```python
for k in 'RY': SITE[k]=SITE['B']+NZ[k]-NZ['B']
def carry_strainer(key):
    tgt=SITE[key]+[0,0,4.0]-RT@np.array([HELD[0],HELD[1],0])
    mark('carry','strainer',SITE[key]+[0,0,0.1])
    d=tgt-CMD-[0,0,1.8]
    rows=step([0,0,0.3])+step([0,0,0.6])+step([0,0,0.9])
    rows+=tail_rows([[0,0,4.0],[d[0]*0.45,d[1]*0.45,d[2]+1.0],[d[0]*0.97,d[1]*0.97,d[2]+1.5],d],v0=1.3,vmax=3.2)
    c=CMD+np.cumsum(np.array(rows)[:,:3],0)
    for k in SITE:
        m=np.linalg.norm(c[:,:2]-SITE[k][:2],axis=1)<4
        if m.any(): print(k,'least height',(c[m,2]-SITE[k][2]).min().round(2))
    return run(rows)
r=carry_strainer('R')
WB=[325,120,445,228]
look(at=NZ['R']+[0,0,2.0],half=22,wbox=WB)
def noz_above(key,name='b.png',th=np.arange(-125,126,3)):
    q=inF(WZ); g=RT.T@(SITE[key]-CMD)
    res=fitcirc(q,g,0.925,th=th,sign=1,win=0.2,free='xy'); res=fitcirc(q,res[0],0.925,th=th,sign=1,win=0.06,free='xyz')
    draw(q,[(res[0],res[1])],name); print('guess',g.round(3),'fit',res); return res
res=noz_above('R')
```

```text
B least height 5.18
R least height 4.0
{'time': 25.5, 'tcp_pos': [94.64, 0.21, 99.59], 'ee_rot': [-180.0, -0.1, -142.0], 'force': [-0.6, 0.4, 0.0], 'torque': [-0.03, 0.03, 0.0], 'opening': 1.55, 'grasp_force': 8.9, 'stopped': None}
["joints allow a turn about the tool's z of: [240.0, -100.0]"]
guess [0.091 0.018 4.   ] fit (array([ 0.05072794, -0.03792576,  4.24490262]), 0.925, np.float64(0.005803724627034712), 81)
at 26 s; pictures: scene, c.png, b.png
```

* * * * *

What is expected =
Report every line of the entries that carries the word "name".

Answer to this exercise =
def noz_above(key,name='b.png',th=np.arange(-125,126,3)):
    draw(q,[(res[0],res[1])],name); print('guess',g.round(3),'fit',res); return res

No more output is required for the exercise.